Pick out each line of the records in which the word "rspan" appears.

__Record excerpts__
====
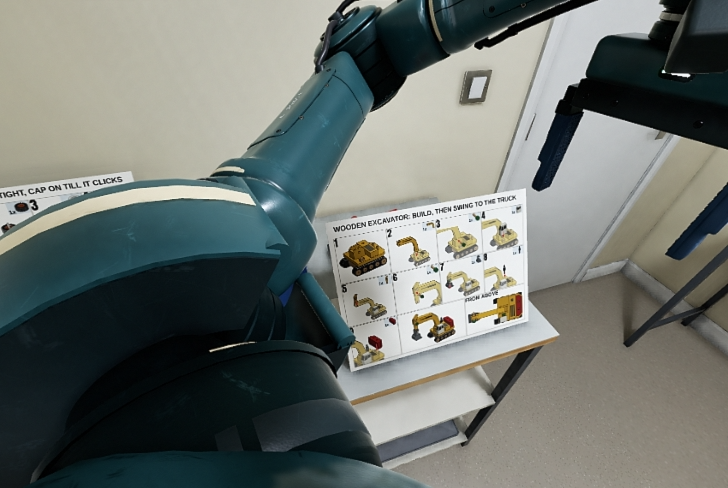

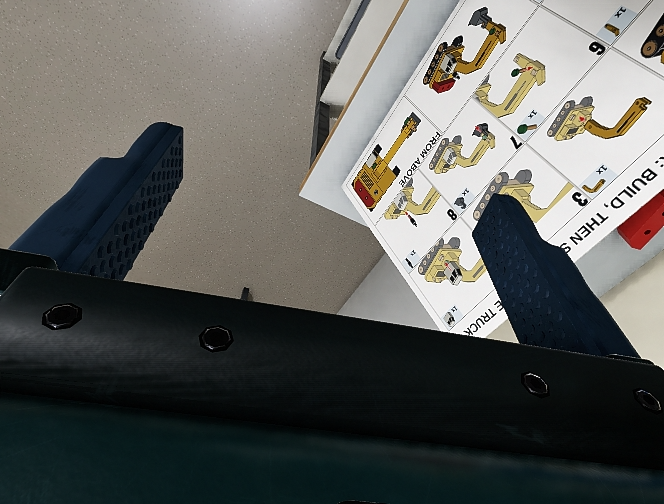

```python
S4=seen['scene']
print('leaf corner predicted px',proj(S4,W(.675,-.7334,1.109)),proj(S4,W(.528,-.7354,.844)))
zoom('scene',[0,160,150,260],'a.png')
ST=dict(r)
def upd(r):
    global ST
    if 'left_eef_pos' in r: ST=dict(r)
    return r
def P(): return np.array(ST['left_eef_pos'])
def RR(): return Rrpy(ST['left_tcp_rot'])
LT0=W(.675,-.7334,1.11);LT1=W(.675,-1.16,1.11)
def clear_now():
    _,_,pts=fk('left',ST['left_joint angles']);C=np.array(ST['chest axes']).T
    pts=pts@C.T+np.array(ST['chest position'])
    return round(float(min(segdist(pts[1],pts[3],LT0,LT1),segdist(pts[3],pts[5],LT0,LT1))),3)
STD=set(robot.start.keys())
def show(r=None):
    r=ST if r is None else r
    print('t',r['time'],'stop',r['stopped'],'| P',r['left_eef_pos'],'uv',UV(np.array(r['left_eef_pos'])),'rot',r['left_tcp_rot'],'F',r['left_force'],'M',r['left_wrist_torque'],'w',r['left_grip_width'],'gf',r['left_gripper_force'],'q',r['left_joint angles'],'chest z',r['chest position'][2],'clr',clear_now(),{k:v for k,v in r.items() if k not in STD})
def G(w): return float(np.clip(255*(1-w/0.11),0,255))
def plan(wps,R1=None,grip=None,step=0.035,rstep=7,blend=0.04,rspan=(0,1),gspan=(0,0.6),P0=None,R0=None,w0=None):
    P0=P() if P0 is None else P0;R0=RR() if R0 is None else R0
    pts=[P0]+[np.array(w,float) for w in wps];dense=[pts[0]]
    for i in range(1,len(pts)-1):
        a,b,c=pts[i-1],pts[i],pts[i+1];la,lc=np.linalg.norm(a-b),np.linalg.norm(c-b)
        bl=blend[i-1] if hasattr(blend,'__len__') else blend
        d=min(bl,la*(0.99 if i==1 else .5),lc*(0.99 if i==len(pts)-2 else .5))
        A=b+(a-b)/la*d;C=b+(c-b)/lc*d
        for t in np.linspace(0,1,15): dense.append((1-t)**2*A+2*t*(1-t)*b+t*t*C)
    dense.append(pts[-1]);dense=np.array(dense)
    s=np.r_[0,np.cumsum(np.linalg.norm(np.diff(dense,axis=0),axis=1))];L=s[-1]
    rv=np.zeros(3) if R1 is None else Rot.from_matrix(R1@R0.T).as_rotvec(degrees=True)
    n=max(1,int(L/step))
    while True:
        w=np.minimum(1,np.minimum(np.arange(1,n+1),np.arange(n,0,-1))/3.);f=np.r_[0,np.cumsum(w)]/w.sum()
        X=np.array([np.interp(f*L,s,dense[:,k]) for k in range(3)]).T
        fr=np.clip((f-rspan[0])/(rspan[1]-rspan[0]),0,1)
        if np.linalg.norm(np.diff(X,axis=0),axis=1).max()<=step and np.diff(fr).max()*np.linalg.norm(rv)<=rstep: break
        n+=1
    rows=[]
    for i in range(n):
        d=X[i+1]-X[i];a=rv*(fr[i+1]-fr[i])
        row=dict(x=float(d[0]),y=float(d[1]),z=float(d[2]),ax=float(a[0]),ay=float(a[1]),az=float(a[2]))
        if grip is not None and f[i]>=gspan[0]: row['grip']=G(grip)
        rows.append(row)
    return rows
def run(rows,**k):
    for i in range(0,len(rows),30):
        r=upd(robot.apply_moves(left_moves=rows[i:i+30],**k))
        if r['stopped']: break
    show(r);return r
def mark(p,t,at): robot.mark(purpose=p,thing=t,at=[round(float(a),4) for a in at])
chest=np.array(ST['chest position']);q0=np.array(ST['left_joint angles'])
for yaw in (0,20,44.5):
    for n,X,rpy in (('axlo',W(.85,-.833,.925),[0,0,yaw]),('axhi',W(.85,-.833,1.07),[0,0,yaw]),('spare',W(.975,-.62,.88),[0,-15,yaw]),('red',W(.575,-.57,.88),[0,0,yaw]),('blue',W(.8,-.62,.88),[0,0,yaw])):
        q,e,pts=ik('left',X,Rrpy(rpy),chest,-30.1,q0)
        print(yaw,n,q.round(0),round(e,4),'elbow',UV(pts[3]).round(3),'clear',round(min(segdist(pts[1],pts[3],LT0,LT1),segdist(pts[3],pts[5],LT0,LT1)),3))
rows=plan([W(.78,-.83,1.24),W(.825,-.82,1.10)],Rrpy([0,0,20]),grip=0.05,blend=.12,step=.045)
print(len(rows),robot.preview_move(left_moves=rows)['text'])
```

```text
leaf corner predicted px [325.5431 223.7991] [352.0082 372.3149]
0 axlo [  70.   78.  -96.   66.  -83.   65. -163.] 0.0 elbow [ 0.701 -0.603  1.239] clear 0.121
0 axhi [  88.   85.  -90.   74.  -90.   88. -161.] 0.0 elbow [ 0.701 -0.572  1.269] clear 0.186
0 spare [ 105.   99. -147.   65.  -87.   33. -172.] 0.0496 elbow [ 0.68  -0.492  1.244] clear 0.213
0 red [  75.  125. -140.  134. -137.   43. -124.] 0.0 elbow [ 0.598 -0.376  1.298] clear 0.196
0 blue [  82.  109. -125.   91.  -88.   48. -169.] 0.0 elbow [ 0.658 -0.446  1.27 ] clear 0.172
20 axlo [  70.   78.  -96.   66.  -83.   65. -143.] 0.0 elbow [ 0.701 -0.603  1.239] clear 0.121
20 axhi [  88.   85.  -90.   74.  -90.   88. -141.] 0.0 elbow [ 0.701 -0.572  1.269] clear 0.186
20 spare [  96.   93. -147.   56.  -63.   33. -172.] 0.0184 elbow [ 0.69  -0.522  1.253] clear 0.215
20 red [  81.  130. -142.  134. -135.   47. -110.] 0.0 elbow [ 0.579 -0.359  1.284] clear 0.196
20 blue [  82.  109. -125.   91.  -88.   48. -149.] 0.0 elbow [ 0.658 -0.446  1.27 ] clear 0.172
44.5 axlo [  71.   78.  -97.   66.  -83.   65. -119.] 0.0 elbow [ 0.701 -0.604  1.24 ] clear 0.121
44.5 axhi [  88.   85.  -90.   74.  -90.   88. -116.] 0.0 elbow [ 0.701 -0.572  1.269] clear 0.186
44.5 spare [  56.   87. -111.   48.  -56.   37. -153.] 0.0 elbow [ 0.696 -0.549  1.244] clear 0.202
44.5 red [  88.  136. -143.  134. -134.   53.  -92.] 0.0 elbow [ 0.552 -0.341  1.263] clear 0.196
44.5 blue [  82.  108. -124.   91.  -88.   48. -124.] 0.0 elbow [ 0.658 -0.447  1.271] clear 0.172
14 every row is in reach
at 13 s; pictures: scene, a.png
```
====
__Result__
def plan(wps,R1=None,grip=None,step=0.035,rstep=7,blend=0.04,rspan=(0,1),gspan=(0,0.6),P0=None,R0=None,w0=None):
        fr=np.clip((f-rspan[0])/(rspan[1]-rspan[0]),0,1)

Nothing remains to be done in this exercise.